Tao Huan, Li Qian, Zhou Qin, Chen Jie, Fu Bo, Wang Jing, Qin Wenzhe, Hou Jianglong, Chen Jin, Dong Li
Department of Evidence-based Medicine and clinical epidemiology, West China Hospital, Sichuan University, 37 Guo Xue Xiang, ChengDu, 610041, China.
Department of Nutrition, The Second affiliated hospital of Chongqing medical university, Chongqing, China.
BMC Surg. 2018 Feb 15;18(1):10. doi: 10.1186/s12893-018-0343-1.
It's difficult but urgent to achieve the individualized rational medication of the warfarin, we aim to predict the individualized warfarin stable dose though the artificial intelligent Adaptive neural-fuzzy inference system (ANFIS).
Our retrospective analysis based on a clinical database, involving 21,863 patients from 15 Chinese provinces who receive oral warfarin after the heart valve replacement.
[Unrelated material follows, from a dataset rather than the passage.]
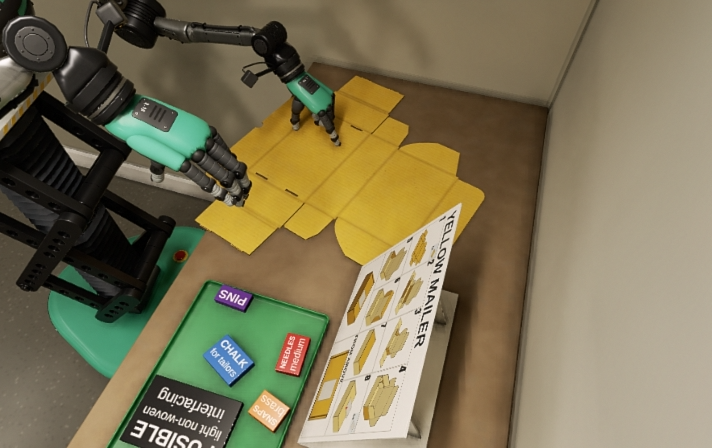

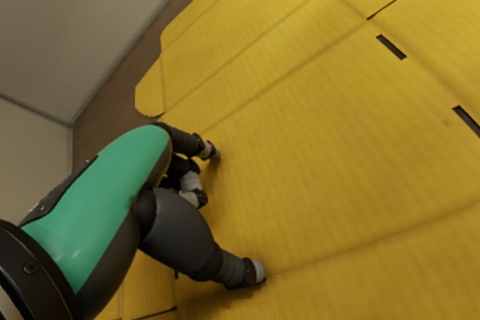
They were allocated into four groups: the external validation group (A group), the internal validation group (B group), training group (C group) and stratified training group (D group). We used a univariate analysis of general linear models(GLM-univariate) to select the input variables and construct two prediction models by the ANFIS with the training and stratified training group, and then verify models with two validation groups by the mean squared error(MSE), mean absolute error(MAE) and the ideal predicted percentage.
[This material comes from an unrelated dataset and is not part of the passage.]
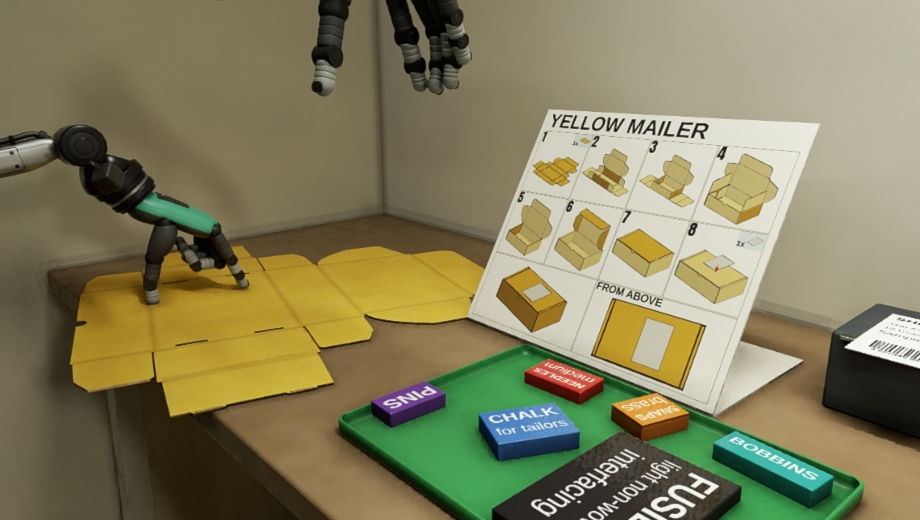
A total of 13,639 eligible patients were selected, including 1639 in A group, 3000 in B group, 9000 in C group, and 3192 in D group. Nine input variables were selected out and two five-layered ANFIS models were built. ANFIS model achieved the highest total ideal predicted percentage 63.7%. In the dose subgroups, all the models performed best in the intermediate-dose group with the ideal predicted percentage 82.4~ 86.4%, and the use of the stratified training group slightly increased the prediction accuracy in low-dose group by 8.8 and 5.2%, respectively.
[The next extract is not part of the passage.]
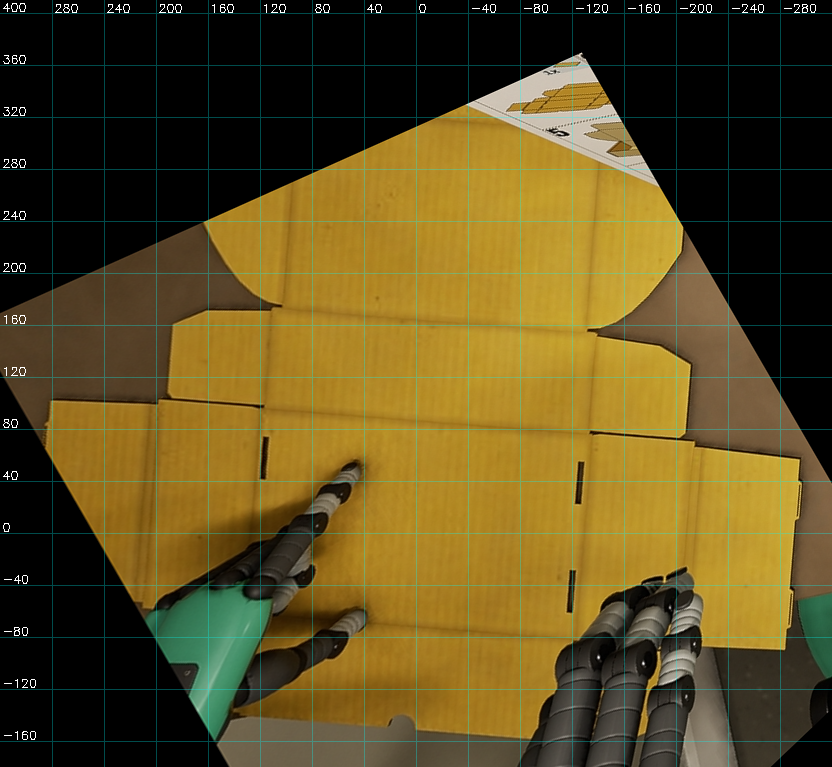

As a preliminary attempt, ANFIS model predicted the warfarin stable dose properly after heart valve surgery among Chinese, and also proved that Chinese need lower anticoagulation intensity INR (1.5-2.5) to warfarin by reference to the recommended INR (2.5-3.5) in the developed countries.
实现华法林的个体化合理用药困难但迫切,我们旨在通过人工智能自适应神经模糊推理系统(ANFIS)预测华法林个体化稳定剂量。
我们基于临床数据库进行回顾性分析,纳入来自中国15个省份的21863例心脏瓣膜置换术后接受口服华法林治疗的患者。他们被分为四组:外部验证组(A组)、内部验证组(B组)、训练组(C组)和分层训练组(D组)。我们使用一般线性模型单变量分析(GLM-单变量)选择输入变量,并通过ANFIS分别利用训练组和分层训练组构建两个预测模型,然后用均方误差(MSE)、平均绝对误差(MAE)和理想预测百分比对两个验证组的模型进行验证。
共纳入13639例符合条件的患者,其中A组1639例,B组3000例,C组9000例,D组3192例。筛选出9个输入变量并构建了两个五层ANFIS模型。ANFIS模型获得的总理想预测百分比最高,为63.7%。在剂量亚组中,所有模型在中剂量组表现最佳,理想预测百分比为82.4%~86.4%,分层训练组的使用使低剂量组的预测准确率分别略有提高8.8%和5.2%。
作为初步尝试,ANFIS模型在中国人群心脏瓣膜置换术后对华法林稳定剂量进行了合理预测,也证明相对于发达国家推荐的国际标准化比值(INR)(2.5 - 3.5),中国人使用华法林时需要较低的抗凝强度INR(1.5 - 2.5)。